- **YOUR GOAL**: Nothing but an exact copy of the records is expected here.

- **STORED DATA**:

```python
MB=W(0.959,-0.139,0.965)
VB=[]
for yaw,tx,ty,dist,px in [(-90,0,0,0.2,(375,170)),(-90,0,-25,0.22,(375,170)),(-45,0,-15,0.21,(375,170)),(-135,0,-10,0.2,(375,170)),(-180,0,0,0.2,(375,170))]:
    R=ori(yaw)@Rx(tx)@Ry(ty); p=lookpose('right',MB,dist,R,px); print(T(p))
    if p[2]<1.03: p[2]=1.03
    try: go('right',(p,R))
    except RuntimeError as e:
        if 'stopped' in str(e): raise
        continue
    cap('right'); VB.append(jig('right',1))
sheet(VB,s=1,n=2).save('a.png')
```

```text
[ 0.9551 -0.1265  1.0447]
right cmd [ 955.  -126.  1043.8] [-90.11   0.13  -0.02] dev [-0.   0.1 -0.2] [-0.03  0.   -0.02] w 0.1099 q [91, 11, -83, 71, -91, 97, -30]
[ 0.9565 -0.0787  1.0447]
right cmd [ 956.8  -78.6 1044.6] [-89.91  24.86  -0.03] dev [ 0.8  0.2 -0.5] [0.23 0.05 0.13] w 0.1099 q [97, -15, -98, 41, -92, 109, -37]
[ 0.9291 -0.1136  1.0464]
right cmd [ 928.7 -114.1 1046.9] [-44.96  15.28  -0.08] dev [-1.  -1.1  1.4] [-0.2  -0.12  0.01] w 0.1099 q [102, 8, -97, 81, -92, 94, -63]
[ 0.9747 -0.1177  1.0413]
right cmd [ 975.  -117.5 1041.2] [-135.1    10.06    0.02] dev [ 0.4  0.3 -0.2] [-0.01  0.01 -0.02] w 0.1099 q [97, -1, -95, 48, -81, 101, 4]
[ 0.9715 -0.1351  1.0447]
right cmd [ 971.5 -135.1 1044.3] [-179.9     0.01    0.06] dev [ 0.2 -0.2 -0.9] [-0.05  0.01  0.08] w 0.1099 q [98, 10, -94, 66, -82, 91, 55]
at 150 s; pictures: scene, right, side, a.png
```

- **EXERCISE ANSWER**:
```python
MB=W(0.959,-0.139,0.965)
VB=[]
for yaw,tx,ty,dist,px in [(-90,0,0,0.2,(375,170)),(-90,0,-25,0.22,(375,170)),(-45,0,-15,0.21,(375,170)),(-135,0,-10,0.2,(375,170)),(-180,0,0,0.2,(375,170))]:
    R=ori(yaw)@Rx(tx)@Ry(ty); p=lookpose('right',MB,dist,R,px); print(T(p))
    if p[2]<1.03: p[2]=1.03
    try: go('right',(p,R))
    except RuntimeError as e:
        if 'stopped' in str(e): raise
        continue
    cap('right'); VB.append(jig('right',1))
sheet(VB,s=1,n=2).save('a.png')
```

```text
[ 0.9551 -0.1265  1.0447]
right cmd [ 955.  -126.  1043.8] [-90.11   0.13  -0.02] dev [-0.   0.1 -0.2] [-0.03  0.   -0.02] w 0.1099 q [91, 11, -83, 71, -91, 97, -30]
[ 0.9565 -0.0787  1.0447]
right cmd [ 956.8  -78.6 1044.6] [-89.91  24.86  -0.03] dev [ 0.8  0.2 -0.5] [0.23 0.05 0.13] w 0.1099 q [97, -15, -98, 41, -92, 109, -37]
[ 0.9291 -0.1136  1.0464]
right cmd [ 928.7 -114.1 1046.9] [-44.96  15.28  -0.08] dev [-1.  -1.1  1.4] [-0.2  -0.12  0.01] w 0.1099 q [102, 8, -97, 81, -92, 94, -63]
[ 0.9747 -0.1177  1.0413]
right cmd [ 975.  -117.5 1041.2] [-135.1    10.06    0.02] dev [ 0.4  0.3 -0.2] [-0.01  0.01 -0.02] w 0.1099 q [97, -1, -95, 48, -81, 101, 4]
[ 0.9715 -0.1351  1.0447]
right cmd [ 971.5 -135.1 1044.3] [-179.9     0.01    0.06] dev [ 0.2 -0.2 -0.9] [-0.05  0.01  0.08] w 0.1099 q [98, 10, -94, 66, -82, 91, 55]
at 150 s; pictures: scene, right, side, a.png
```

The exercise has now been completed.